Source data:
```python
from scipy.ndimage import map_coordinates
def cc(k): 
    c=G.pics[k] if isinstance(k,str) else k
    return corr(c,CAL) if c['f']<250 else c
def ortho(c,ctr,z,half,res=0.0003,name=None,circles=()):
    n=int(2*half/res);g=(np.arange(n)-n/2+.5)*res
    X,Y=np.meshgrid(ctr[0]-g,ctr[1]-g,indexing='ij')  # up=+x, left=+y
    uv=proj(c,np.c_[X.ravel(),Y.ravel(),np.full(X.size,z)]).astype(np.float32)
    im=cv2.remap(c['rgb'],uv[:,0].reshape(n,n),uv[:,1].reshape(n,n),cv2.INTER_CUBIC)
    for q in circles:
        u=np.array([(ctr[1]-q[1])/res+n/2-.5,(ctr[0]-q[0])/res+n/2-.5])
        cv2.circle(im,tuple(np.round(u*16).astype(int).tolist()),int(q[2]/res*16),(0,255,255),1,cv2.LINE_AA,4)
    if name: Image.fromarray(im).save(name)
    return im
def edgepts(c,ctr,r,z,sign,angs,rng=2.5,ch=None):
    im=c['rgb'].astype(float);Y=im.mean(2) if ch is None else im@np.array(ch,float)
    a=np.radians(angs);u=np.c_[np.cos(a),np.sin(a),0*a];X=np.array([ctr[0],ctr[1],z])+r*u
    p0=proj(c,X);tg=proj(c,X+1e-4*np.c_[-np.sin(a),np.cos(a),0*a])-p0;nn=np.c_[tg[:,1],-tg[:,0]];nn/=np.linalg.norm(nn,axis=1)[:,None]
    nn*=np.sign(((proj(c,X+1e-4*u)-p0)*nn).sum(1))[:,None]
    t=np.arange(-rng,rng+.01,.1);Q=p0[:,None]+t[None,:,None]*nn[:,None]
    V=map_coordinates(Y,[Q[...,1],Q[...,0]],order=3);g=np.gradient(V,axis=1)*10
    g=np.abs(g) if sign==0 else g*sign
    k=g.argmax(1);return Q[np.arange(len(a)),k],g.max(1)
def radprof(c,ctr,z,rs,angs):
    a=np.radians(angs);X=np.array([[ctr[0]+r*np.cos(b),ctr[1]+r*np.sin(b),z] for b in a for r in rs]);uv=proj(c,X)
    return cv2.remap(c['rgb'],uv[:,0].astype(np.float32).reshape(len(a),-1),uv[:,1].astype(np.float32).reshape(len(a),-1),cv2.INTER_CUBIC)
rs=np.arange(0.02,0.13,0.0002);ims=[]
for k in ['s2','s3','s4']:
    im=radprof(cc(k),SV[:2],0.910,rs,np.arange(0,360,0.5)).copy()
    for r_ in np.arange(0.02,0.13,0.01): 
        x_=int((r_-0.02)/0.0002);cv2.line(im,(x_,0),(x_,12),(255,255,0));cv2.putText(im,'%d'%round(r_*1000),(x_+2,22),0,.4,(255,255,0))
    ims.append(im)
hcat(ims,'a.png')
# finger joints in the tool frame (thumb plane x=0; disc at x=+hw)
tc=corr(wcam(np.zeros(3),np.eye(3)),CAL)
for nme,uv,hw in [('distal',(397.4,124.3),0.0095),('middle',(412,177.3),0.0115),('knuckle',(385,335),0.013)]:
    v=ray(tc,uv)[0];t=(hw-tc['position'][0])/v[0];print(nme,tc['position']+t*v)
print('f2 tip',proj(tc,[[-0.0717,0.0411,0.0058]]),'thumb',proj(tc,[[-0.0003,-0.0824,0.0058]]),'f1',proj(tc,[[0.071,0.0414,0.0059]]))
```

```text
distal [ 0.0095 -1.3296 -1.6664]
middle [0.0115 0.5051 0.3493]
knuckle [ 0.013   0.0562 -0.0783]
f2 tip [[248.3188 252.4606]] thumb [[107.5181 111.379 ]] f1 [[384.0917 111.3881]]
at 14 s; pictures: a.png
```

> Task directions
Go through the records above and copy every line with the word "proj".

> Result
    uv=proj(c,np.c_[X.ravel(),Y.ravel(),np.full(X.size,z)]).astype(np.float32)
    p0=proj(c,X);tg=proj(c,X+1e-4*np.c_[-np.sin(a),np.cos(a),0*a])-p0;nn=np.c_[tg[:,1],-tg[:,0]];nn/=np.linalg.norm(nn,axis=1)[:,None]
    nn*=np.sign(((proj(c,X+1e-4*u)-p0)*nn).sum(1))[:,None]
    a=np.radians(angs);X=np.array([[ctr[0]+r*np.cos(b),ctr[1]+r*np.sin(b),z] for b in a for r in rs]);uv=proj(c,X)
print('f2 tip',proj(tc,[[-0.0717,0.0411,0.0058]]),'thumb',proj(tc,[[-0.0003,-0.0824,0.0058]]),'f1',proj(tc,[[0.071,0.0414,0.0059]]))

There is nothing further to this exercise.